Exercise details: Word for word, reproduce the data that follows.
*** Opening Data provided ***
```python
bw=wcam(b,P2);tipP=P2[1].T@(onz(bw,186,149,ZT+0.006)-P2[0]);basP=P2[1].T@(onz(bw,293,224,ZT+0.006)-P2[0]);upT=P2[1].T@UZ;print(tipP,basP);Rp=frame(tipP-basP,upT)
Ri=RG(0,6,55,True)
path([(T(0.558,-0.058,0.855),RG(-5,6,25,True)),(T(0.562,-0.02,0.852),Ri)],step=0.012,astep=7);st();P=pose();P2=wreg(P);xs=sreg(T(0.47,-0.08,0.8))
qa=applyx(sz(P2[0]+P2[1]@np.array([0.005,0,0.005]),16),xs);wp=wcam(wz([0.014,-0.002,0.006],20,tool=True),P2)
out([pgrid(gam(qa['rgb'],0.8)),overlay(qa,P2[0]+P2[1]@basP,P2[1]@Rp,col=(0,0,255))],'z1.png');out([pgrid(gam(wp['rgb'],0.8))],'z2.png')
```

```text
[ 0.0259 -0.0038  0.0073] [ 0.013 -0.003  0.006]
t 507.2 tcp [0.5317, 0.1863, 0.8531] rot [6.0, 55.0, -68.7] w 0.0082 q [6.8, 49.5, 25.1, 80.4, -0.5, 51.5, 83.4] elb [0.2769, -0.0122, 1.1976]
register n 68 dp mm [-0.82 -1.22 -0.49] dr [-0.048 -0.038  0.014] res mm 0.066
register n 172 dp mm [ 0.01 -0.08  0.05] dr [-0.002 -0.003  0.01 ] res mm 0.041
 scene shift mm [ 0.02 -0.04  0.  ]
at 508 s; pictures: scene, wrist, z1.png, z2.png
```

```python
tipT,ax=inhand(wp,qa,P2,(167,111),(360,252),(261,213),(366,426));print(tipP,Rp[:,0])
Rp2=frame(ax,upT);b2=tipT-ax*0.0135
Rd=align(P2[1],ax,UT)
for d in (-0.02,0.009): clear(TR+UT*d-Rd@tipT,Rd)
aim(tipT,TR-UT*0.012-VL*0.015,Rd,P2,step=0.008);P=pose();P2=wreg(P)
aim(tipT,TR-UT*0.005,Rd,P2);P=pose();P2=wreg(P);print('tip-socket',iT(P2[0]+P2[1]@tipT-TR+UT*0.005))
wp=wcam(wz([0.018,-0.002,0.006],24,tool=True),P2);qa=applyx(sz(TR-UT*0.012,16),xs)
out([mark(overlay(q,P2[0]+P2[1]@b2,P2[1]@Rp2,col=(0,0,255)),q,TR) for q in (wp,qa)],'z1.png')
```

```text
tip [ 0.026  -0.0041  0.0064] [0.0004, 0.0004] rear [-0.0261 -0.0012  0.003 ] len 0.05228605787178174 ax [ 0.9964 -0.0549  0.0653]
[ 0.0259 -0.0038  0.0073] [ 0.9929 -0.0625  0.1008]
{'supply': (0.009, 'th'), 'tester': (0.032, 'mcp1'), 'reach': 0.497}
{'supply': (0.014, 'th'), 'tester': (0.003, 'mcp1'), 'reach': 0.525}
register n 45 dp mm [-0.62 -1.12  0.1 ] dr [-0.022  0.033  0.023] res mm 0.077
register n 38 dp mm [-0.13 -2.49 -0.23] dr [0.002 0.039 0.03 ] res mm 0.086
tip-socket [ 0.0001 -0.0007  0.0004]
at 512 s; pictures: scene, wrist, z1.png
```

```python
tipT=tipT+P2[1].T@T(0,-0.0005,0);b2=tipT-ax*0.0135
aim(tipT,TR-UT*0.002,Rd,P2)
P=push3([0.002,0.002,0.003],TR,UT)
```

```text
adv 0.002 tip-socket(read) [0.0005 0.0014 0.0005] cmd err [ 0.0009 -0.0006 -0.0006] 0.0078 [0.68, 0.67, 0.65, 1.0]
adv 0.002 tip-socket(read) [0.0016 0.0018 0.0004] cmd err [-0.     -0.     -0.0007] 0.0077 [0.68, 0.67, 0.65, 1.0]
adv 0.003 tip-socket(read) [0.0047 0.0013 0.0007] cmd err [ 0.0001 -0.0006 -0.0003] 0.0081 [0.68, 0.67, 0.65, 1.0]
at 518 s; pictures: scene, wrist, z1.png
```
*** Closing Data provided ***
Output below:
```python
bw=wcam(b,P2);tipP=P2[1].T@(onz(bw,186,149,ZT+0.006)-P2[0]);basP=P2[1].T@(onz(bw,293,224,ZT+0.006)-P2[0]);upT=P2[1].T@UZ;print(tipP,basP);Rp=frame(tipP-basP,upT)
Ri=RG(0,6,55,True)
path([(T(0.558,-0.058,0.855),RG(-5,6,25,True)),(T(0.562,-0.02,0.852),Ri)],step=0.012,astep=7);st();P=pose();P2=wreg(P);xs=sreg(T(0.47,-0.08,0.8))
qa=applyx(sz(P2[0]+P2[1]@np.array([0.005,0,0.005]),16),xs);wp=wcam(wz([0.014,-0.002,0.006],20,tool=True),P2)
out([pgrid(gam(qa['rgb'],0.8)),overlay(qa,P2[0]+P2[1]@basP,P2[1]@Rp,col=(0,0,255))],'z1.png');out([pgrid(gam(wp['rgb'],0.8))],'z2.png')
```

```text
[ 0.0259 -0.0038  0.0073] [ 0.013 -0.003  0.006]
t 507.2 tcp [0.5317, 0.1863, 0.8531] rot [6.0, 55.0, -68.7] w 0.0082 q [6.8, 49.5, 25.1, 80.4, -0.5, 51.5, 83.4] elb [0.2769, -0.0122, 1.1976]
register n 68 dp mm [-0.82 -1.22 -0.49] dr [-0.048 -0.038  0.014] res mm 0.066
register n 172 dp mm [ 0.01 -0.08  0.05] dr [-0.002 -0.003  0.01 ] res mm 0.041
 scene shift mm [ 0.02 -0.04  0.  ]
at 508 s; pictures: scene, wrist, z1.png, z2.png
```

```python
tipT,ax=inhand(wp,qa,P2,(167,111),(360,252),(261,213),(366,426));print(tipP,Rp[:,0])
Rp2=frame(ax,upT);b2=tipT-ax*0.0135
Rd=align(P2[1],ax,UT)
for d in (-0.02,0.009): clear(TR+UT*d-Rd@tipT,Rd)
aim(tipT,TR-UT*0.012-VL*0.015,Rd,P2,step=0.008);P=pose();P2=wreg(P)
aim(tipT,TR-UT*0.005,Rd,P2);P=pose();P2=wreg(P);print('tip-socket',iT(P2[0]+P2[1]@tipT-TR+UT*0.005))
wp=wcam(wz([0.018,-0.002,0.006],24,tool=True),P2);qa=applyx(sz(TR-UT*0.012,16),xs)
out([mark(overlay(q,P2[0]+P2[1]@b2,P2[1]@Rp2,col=(0,0,255)),q,TR) for q in (wp,qa)],'z1.png')
```

```text
tip [ 0.026  -0.0041  0.0064] [0.0004, 0.0004] rear [-0.0261 -0.0012  0.003 ] len 0.05228605787178174 ax [ 0.9964 -0.0549  0.0653]
[ 0.0259 -0.0038  0.0073] [ 0.9929 -0.0625  0.1008]
{'supply': (0.009, 'th'), 'tester': (0.032, 'mcp1'), 'reach': 0.497}
{'supply': (0.014, 'th'), 'tester': (0.003, 'mcp1'), 'reach': 0.525}
register n 45 dp mm [-0.62 -1.12  0.1 ] dr [-0.022  0.033  0.023] res mm 0.077
register n 38 dp mm [-0.13 -2.49 -0.23] dr [0.002 0.039 0.03 ] res mm 0.086
tip-socket [ 0.0001 -0.0007  0.0004]
at 512 s; pictures: scene, wrist, z1.png
```

```python
tipT=tipT+P2[1].T@T(0,-0.0005,0);b2=tipT-ax*0.0135
aim(tipT,TR-UT*0.002,Rd,P2)
P=push3([0.002,0.002,0.003],TR,UT)
```

```text
adv 0.002 tip-socket(read) [0.0005 0.0014 0.0005] cmd err [ 0.0009 -0.0006 -0.0006] 0.0078 [0.68, 0.67, 0.65, 1.0]
adv 0.002 tip-socket(read) [0.0016 0.0018 0.0004] cmd err [-0.     -0.     -0.0007] 0.0077 [0.68, 0.67, 0.65, 1.0]
adv 0.003 tip-socket(read) [0.0047 0.0013 0.0007] cmd err [ 0.0001 -0.0006 -0.0003] 0.0081 [0.68, 0.67, 0.65, 1.0]
at 518 s; pictures: scene, wrist, z1.png
```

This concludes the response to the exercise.